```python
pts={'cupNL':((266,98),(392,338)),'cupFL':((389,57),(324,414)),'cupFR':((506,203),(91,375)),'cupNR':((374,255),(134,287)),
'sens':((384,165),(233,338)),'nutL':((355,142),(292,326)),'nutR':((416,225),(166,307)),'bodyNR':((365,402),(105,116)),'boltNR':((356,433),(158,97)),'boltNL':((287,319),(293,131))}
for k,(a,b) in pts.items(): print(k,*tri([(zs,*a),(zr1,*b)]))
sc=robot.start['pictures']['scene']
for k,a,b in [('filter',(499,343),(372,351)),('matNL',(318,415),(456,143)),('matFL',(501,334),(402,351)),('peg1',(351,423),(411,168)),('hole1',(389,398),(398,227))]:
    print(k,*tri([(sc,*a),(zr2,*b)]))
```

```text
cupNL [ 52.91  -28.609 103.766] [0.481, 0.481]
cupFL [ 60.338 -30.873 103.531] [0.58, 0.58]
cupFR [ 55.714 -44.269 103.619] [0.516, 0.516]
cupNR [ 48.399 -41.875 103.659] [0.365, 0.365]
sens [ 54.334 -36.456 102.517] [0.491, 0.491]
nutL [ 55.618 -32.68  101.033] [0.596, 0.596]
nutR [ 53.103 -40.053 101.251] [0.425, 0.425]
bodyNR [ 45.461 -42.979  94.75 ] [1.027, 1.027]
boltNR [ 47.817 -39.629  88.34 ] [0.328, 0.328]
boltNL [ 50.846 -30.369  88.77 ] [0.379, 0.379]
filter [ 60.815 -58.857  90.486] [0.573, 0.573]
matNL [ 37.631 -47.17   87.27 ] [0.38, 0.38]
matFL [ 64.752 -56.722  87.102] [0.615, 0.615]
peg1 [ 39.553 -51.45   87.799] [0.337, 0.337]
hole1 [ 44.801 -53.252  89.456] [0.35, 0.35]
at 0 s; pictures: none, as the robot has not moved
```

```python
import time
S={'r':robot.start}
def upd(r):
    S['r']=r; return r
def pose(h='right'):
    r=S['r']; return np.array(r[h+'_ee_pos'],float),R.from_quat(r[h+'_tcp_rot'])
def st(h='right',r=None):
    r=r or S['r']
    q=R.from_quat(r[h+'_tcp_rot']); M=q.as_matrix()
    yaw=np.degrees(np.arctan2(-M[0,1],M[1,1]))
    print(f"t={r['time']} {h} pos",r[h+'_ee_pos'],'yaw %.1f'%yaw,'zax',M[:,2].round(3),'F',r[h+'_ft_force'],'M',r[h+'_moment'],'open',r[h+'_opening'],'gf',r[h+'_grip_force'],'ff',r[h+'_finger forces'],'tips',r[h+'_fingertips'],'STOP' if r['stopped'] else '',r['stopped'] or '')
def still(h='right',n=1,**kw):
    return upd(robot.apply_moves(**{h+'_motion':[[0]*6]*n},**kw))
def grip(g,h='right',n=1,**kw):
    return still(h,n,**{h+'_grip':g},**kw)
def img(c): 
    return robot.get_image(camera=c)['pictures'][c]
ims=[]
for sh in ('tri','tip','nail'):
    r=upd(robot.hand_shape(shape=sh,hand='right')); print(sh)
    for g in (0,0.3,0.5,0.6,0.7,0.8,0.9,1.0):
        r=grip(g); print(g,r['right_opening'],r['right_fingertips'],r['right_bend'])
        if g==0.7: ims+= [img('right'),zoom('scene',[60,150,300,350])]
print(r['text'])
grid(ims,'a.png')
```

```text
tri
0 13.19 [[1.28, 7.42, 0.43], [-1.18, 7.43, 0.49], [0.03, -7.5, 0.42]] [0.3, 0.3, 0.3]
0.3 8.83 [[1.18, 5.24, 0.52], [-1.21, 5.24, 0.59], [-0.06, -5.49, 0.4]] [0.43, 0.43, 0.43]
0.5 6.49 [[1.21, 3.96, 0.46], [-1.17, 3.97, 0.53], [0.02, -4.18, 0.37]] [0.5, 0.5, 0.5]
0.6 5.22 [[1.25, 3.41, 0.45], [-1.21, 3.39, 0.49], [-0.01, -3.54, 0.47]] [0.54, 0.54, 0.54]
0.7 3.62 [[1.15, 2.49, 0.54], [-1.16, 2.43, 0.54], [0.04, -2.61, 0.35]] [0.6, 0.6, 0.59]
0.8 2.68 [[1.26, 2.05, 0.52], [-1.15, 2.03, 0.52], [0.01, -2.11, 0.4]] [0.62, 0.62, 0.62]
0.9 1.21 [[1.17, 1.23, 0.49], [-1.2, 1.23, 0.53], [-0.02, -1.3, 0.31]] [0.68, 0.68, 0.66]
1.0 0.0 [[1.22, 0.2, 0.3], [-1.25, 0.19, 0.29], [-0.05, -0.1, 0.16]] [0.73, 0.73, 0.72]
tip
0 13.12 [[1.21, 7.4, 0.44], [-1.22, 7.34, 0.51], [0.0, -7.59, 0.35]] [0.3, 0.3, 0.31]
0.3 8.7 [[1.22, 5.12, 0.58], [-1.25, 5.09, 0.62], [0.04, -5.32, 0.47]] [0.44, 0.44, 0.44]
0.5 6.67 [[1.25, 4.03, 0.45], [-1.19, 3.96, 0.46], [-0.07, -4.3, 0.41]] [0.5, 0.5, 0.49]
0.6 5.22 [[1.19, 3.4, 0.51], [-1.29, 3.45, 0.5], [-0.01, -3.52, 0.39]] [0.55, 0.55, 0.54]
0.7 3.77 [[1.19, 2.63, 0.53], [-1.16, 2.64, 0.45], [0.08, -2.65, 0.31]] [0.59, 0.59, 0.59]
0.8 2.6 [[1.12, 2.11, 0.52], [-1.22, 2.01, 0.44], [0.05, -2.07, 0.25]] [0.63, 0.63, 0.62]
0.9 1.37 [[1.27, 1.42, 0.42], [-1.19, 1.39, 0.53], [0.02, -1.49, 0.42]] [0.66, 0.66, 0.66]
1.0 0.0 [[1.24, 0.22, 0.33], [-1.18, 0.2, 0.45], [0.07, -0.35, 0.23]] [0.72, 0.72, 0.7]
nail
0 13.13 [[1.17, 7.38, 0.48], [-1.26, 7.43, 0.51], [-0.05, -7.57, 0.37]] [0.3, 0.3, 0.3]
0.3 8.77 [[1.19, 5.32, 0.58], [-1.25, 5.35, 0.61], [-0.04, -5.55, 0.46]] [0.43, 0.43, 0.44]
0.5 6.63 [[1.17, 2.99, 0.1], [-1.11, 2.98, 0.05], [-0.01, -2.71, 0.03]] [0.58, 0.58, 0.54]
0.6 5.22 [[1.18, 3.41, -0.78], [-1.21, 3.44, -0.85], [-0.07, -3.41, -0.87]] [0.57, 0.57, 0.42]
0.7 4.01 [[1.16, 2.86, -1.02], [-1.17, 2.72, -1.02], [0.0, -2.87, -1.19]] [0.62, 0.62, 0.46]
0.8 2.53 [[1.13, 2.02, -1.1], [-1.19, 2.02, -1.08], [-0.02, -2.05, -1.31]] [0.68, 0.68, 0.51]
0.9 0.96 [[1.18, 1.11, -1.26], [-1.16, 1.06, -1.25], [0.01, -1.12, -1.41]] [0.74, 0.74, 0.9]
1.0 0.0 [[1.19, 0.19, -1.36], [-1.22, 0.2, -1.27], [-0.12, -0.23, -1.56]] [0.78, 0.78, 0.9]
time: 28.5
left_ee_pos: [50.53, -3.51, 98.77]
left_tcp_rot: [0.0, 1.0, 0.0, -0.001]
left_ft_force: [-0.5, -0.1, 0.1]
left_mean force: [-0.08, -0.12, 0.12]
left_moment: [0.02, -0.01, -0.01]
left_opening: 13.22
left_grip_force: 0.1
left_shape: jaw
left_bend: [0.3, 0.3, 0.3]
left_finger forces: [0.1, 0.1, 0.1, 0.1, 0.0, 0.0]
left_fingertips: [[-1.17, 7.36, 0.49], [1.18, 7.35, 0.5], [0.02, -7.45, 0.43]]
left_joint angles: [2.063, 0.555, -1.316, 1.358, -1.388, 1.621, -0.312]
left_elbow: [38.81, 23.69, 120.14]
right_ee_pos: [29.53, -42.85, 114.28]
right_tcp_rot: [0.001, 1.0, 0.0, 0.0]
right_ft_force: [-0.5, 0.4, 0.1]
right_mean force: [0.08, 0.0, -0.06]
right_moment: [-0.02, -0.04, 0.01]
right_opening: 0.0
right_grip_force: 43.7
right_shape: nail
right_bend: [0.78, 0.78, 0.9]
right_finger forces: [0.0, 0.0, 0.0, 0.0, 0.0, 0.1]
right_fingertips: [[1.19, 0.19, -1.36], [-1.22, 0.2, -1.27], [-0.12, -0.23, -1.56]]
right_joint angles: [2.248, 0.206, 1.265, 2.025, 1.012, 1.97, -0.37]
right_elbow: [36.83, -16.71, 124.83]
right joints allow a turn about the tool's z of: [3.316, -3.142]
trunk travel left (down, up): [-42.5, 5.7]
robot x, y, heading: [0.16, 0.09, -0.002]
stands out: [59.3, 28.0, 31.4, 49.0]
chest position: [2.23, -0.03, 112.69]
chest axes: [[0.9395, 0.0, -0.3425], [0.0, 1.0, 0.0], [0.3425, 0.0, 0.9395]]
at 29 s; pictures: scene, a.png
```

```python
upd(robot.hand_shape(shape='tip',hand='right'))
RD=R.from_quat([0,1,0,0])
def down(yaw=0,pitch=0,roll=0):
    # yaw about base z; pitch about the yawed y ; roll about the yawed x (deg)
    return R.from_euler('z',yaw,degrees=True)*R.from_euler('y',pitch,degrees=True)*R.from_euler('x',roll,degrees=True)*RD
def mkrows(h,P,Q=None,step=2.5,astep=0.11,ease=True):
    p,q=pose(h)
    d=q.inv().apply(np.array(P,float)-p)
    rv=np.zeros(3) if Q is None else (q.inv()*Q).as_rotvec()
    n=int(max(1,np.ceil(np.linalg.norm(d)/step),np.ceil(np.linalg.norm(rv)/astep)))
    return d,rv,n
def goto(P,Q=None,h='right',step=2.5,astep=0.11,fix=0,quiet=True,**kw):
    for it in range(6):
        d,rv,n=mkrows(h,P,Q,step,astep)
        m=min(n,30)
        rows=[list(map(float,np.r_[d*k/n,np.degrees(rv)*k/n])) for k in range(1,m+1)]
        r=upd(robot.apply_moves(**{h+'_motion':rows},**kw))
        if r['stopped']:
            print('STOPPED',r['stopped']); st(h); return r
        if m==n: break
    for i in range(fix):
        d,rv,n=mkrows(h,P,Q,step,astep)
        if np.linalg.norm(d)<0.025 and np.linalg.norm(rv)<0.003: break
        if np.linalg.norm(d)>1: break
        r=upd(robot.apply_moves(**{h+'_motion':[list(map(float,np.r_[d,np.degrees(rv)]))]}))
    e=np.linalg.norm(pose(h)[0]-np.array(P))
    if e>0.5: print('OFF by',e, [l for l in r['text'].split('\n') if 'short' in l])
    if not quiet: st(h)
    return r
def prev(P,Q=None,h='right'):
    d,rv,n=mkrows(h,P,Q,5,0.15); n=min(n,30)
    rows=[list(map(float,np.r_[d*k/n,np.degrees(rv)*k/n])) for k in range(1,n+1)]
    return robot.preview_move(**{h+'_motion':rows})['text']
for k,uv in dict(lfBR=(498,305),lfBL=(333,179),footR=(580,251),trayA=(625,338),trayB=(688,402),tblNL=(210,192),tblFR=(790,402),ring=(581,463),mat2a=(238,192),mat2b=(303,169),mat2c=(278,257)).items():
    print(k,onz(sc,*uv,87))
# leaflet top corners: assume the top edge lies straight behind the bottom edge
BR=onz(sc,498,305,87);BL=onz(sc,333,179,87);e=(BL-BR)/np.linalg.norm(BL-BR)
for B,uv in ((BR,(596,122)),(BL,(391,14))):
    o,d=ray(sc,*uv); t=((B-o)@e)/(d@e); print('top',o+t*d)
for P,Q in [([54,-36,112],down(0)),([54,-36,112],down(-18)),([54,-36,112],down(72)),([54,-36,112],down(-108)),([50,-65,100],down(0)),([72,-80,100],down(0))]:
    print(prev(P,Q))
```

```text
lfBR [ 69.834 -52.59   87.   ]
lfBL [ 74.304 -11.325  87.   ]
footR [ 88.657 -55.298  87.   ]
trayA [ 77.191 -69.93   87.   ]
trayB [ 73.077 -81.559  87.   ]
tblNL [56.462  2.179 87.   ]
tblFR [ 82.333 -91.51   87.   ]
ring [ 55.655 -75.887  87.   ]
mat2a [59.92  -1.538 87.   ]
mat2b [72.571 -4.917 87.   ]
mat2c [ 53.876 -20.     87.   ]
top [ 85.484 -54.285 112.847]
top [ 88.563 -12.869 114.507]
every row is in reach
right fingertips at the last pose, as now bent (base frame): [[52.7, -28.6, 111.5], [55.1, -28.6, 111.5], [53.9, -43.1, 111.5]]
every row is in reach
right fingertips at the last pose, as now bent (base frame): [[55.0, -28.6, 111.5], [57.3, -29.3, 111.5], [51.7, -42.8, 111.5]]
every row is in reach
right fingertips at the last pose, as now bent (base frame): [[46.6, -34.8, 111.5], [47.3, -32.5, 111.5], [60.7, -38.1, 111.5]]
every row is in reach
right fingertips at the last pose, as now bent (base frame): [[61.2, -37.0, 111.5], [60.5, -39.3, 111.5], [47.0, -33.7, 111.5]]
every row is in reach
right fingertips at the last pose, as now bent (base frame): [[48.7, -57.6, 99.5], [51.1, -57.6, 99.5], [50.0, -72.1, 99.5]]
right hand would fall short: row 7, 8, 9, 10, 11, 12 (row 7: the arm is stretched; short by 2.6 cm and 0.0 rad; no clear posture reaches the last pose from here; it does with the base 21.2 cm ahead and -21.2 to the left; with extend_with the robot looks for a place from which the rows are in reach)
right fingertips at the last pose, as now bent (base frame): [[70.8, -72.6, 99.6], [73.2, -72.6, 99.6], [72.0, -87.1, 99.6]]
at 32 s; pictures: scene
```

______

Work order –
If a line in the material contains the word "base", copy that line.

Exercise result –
    # yaw about base z; pitch about the yawed y ; roll about the yawed x (deg)
right fingertips at the last pose, as now bent (base frame): [[52.7, -28.6, 111.5], [55.1, -28.6, 111.5], [53.9, -43.1, 111.5]]
right fingertips at the last pose, as now bent (base frame): [[55.0, -28.6, 111.5], [57.3, -29.3, 111.5], [51.7, -42.8, 111.5]]
right fingertips at the last pose, as now bent (base frame): [[46.6, -34.8, 111.5], [47.3, -32.5, 111.5], [60.7, -38.1, 111.5]]
right fingertips at the last pose, as now bent (base frame): [[61.2, -37.0, 111.5], [60.5, -39.3, 111.5], [47.0, -33.7, 111.5]]
right fingertips at the last pose, as now bent (base frame): [[48.7, -57.6, 99.5], [51.1, -57.6, 99.5], [50.0, -72.1, 99.5]]
right hand would fall short: row 7, 8, 9, 10, 11, 12 (row 7: the arm is stretched; short by 2.6 cm and 0.0 rad; no clear posture reaches the last pose from here; it does with the base 21.2 cm ahead and -21.2 to the left; with extend_with the robot looks for a place from which the rows are in reach)
right fingertips at the last pose, as now bent (base frame): [[70.8, -72.6, 99.6], [73.2, -72.6, 99.6], [72.0, -87.1, 99.6]]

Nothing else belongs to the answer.